Fig. S4. Roles of Wnt and TGFβ pathways in mesoderm ring induction. (A,B) Wnt8C expression in unincubated embryo (A) and incubated (to late HH1) embryo (B). (C,D) Both Vg1 (C) and Nodal (D) are induced in a ring pattern by FGF4 (left, control injection; right, FGF4 injection). (E) Co-injection of FGF4 with a strong TGFβ pathway inhibitor SB431542 still leads to formation of the Brachyury ring. White line indicates section level of F. (F) In this treatment, Brachyury+ cells are present mainly in the epiblast (arrowhead) and few true mesoderm cells migrate away from the ingression site (arrow). (G) Magnified view of F.

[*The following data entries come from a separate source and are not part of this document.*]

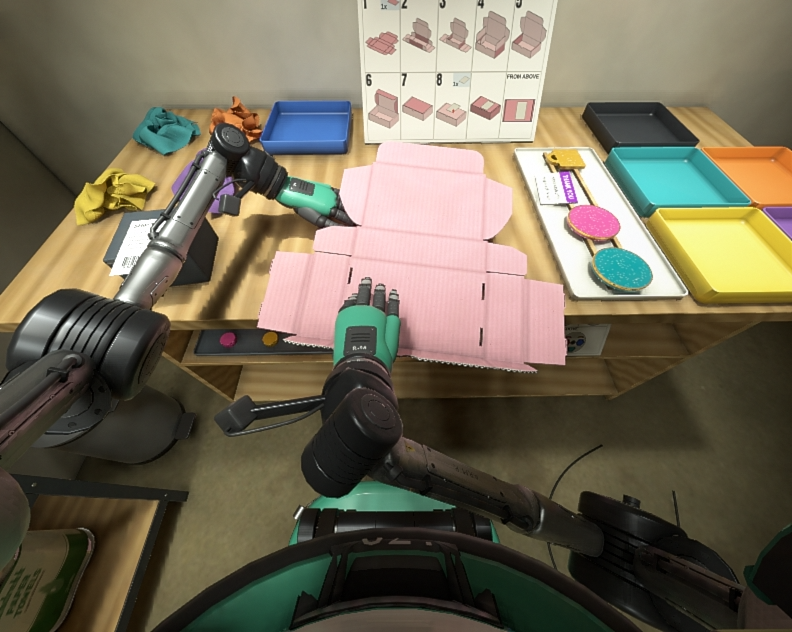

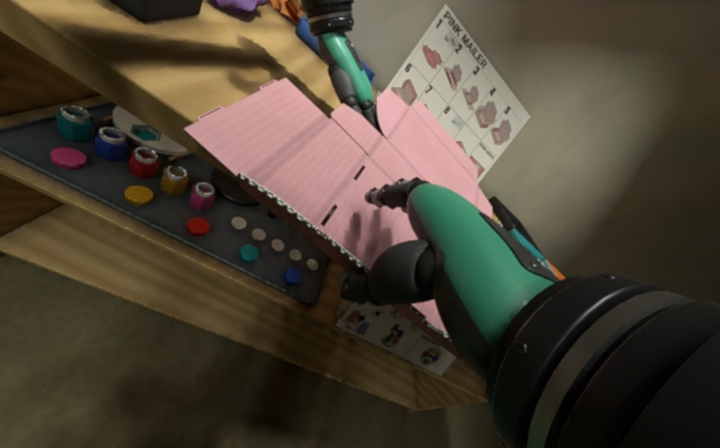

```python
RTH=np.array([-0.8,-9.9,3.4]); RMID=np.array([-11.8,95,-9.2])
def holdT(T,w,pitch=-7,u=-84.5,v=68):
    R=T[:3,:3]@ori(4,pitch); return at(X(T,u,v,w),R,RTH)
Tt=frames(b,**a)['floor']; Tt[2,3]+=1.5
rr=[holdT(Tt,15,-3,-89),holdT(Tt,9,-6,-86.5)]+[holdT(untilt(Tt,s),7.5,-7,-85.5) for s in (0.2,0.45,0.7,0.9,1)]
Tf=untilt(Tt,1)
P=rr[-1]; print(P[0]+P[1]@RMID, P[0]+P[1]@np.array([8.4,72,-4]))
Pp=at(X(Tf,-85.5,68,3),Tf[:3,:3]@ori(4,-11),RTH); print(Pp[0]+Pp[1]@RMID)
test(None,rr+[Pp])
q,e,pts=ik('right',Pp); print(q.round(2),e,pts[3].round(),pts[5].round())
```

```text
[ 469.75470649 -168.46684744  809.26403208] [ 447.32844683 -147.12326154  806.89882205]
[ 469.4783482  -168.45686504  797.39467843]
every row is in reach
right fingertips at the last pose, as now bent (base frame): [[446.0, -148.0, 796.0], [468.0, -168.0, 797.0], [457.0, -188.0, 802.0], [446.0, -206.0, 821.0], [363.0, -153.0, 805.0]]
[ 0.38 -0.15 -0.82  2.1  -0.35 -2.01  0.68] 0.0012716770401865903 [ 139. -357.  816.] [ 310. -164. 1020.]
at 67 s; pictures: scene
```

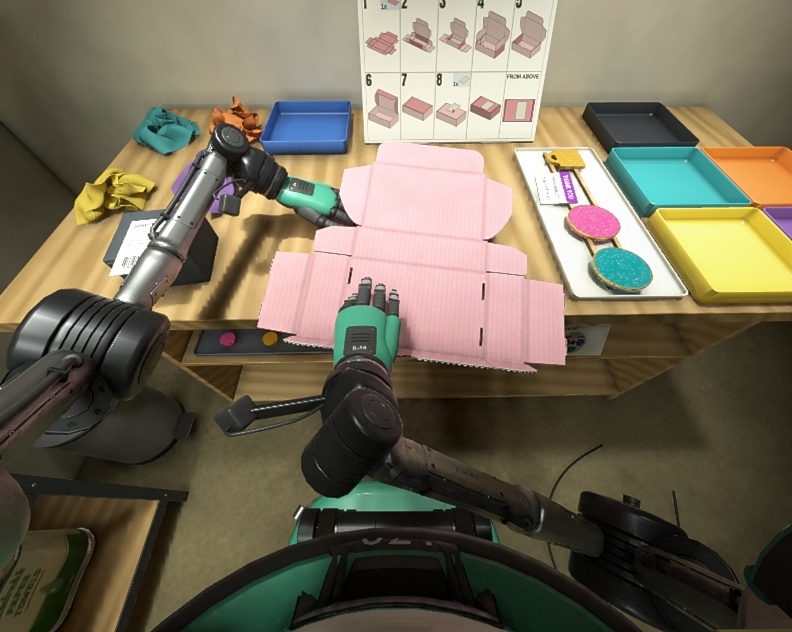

Fig. S5. Differentiation of induced mesoderm and the putative endogenous source of FGF. (A) Hemangioblast marker Lmo2. Left, control injection; right, FGF4 injection. (B) Smooth muscle marker dHAND. Left, control injection; right, FGF4 injection; (C) Expression of endogenous FGF8 in a late HH1 stage chicken embryo. Sagittal section shown in Fig. S5C′. (D) Expression of endogenous FGF8 in a late HH1 stage quail embryo. Sagittal section shown in Fig. S5D′. Arrowheads, hypoblast expression; arrows, posterior marginal zone expression. Hypoblast cells close to the posterior marginal zone are strongly positive for FGF8 (arrowheads). Epiblast cells in the posterior marginal zone are initially negative for FGF8 in unincubated embryos (not shown), and at late HH1 also become FGF8 positive (arrows).

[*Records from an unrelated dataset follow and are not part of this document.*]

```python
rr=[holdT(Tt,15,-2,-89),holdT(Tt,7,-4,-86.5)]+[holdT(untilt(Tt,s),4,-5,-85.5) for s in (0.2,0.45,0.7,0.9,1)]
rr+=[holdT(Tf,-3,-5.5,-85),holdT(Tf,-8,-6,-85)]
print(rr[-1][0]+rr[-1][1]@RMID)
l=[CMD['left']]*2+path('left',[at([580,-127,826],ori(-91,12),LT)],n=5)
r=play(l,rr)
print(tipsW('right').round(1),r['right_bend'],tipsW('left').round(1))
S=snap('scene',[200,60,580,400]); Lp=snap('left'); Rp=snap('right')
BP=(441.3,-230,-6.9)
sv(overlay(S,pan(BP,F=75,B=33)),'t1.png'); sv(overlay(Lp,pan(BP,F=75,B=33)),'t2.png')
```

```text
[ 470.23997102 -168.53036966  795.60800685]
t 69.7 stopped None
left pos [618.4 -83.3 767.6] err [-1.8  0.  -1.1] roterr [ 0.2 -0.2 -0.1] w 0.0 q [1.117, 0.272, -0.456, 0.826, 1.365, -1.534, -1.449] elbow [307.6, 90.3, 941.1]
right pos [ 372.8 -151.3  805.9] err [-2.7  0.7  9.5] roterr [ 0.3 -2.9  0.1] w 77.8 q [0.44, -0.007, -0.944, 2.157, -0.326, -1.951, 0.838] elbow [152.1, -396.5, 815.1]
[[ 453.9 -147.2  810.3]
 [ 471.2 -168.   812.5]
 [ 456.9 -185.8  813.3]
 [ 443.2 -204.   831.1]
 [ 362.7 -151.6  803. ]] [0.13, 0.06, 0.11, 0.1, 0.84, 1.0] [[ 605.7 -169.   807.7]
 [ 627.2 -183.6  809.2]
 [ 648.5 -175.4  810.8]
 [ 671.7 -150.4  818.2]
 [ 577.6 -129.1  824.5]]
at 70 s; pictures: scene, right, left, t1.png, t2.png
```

Movie 1. Gastrulation-like movement of cells in the induced mesoderm ring. Movie taken as schematized in Fig. S3B. Total duration is ~6 hours (merge of three movies with no time interruption). Total number of frames is 127. Time interval between frames is 3 minutes. Movie taken with the endoderm side of the embryo facing up in New culture setting (embryo in Fig. S5B is shown with ectoderm side upwards). The streak is located in the lower-middle part (not labeled with GFP). Two patches of labeled cells in the induced mesoderm ring can be seen undergoing gastrulation-like movement, by first moving towards and then moving away from presumptive ingression sites.